Cada nota que interpretan los de Montréal, desde los seis músicos principales hasta la numerosa banda de acompañamiento, se escucha con una claridad increíble. Y las imágenes en las pantallas y las secuencias de luces transforman todos los temas en una experiencia artística completa: La vista y el oído se funden en un solo sentido.
Vamos de un momento imborrable a otro. “Tunnels” sale hermosa, y “No Cars Go” enciende un inesperado karaoke.
Suena “Intervention”, una sorpresa bienvenida considerando que el material de Neon Bible, de 2007, no aparece tan seguido en sus shows.
Justo antes del encore, viene un trío de interpretaciones de altísimo nivel. “Afterlife” evoca toda la emoción que debería tener una canción en vivo, y luego “It’s never over (hey Orpheus)”. Uno de los temas más difíciles de acceder del Reflektor, que en vivo toma una nueva energía: Butler y Chassagne la cantan a dúo, con ella en el escenario B, ubicado en medio del público, añadiéndole dramatismo a la trágica historia que cuentan.
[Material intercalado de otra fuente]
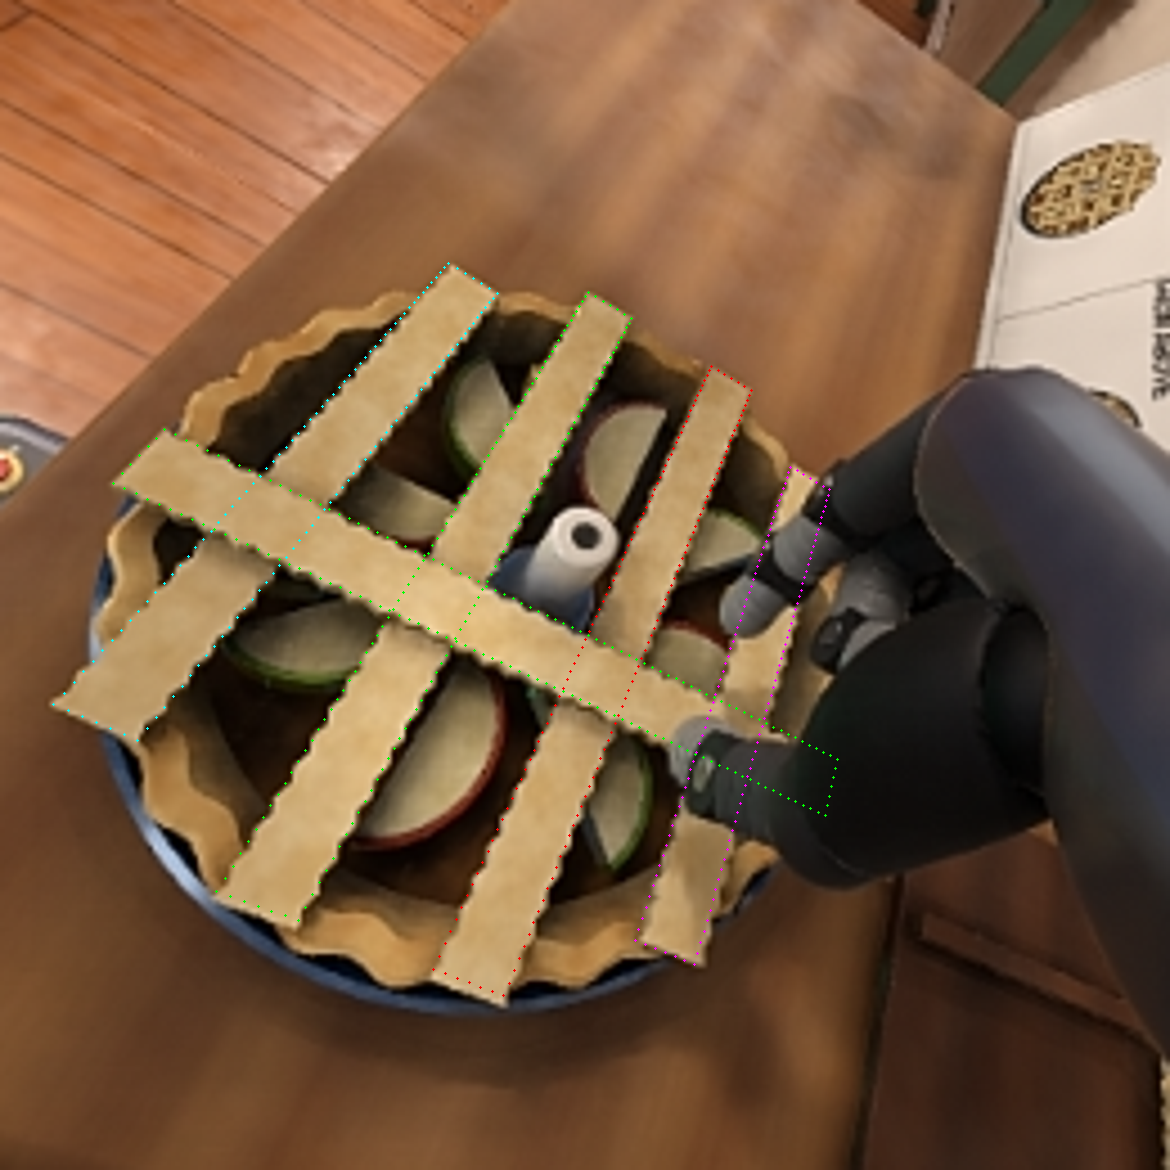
A continuación, Régine en su estado de gracia con esa maravilla llamada “Sprawl II (Mountains beyond mountains)”, un momento altísimo en cualquier concierto de Arcade Fire.
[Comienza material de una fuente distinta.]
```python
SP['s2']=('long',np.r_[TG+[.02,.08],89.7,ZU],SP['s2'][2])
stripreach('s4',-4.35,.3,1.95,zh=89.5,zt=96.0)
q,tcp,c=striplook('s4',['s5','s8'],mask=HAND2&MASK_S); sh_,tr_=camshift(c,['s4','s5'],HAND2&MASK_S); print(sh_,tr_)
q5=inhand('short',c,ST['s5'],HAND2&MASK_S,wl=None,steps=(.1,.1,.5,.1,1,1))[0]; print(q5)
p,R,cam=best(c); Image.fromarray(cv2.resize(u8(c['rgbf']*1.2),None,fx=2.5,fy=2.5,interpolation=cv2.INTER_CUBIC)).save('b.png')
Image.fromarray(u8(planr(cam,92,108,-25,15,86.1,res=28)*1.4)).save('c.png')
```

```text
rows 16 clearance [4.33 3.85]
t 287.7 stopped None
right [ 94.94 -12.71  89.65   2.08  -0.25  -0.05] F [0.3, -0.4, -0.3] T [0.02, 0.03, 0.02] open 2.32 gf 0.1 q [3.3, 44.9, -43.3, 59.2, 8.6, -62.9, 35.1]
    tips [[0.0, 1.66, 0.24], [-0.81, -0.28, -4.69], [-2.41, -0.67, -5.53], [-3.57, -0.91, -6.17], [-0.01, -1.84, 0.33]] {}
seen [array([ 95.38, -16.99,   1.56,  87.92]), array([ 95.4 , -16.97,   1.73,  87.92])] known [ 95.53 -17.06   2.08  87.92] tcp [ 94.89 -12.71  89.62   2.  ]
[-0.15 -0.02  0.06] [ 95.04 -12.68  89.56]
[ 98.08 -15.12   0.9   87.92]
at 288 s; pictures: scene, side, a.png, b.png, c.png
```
Todo se congela: la fiesta de la cantante es lo único que existe alrededor.
Tras una pausa, donde la gente que no sabe cómo funciona un concierto se empieza a ir o a preguntar si terminó, entran los característicos Bobbleheads de la banda, que se introducen como “Los Reflektors”, preguntando si está Johnny Marr en el público. «Esta canción es para él», dicen, mientras suena por los parlantes una versión en español de “There is a light that never goes out”, de The Smiths, que desata una carcajada masiva. La banda vuelve e inmediatamente toca “Normal Person”, esa genial apología a la rareza que se transforma en el momento más rockero de la noche. Luego, el estallido con “Here Comes The Night Time”, y el ritmo caribeño lleva la emoción contenida hasta una explosión final de papel picado volando por todos lados.
Después de eso, sabemos lo que viene.
«Esta es nuestra última canción». Mi pulso se salta un latido cuando Win Butler pronuncia esas palabras. Empieza la coral “Wake Up”, el mayor himno de festivales que se pueda concebir. Dejémoslo, mejor, en el mayor himno que se pueda concebir. Punto. Porque fácil entra a lo más importante de la historia de este festival en Chile, donde se siente una genuina y absoluta unión con la banda. Realmente no hay más pensamientos. Arcade Fire es todo. Olvidamos por un segundo que Soundgarden está a minutos de debutar apenas unos metros más allá. Olvidamos por un segundo que aún queda New Order. La cabeza vuela entre los gritos y ese coro inolvidable y onomatopéyico de miles de voces.
Arcade Fire abandona el escenario dejando una huella importante. Una vez que la cabeza se enfría, que el confeti se acumula en el suelo, que la gente empieza a migrar y que el cerebro te recuerda que estar parado horas en un festival se traduce en un horrible dolor de piernas, también viene una sensación agridulce. La experiencia podría haber mejorado mucho si los canadienses cerraban alguna de las jornadas, permitiéndoles un poco más de tiempo sobre el escenario. Parece que la nostalgia noventera de Soundgarden y Red Hot Chili Peppers se comió a la vigencia de Arcade Fire (y la de Nine Inch Nails, que con más de 20 años de carrera siguen presentes en el mapa musical). Corre el rumor que los canadienses también cobraban más por el privilegio de que “Wake Up” fuera el soundtrack del cierre de este festival.
Ya no importa. Pasó y queda ese calor interno de haber presenciado algo histórico, pero aún si eso no fuera un factor, fue un concierto impecable. La música es emoción, es actitud y es comunión. Arcade Fire fue todo eso y más.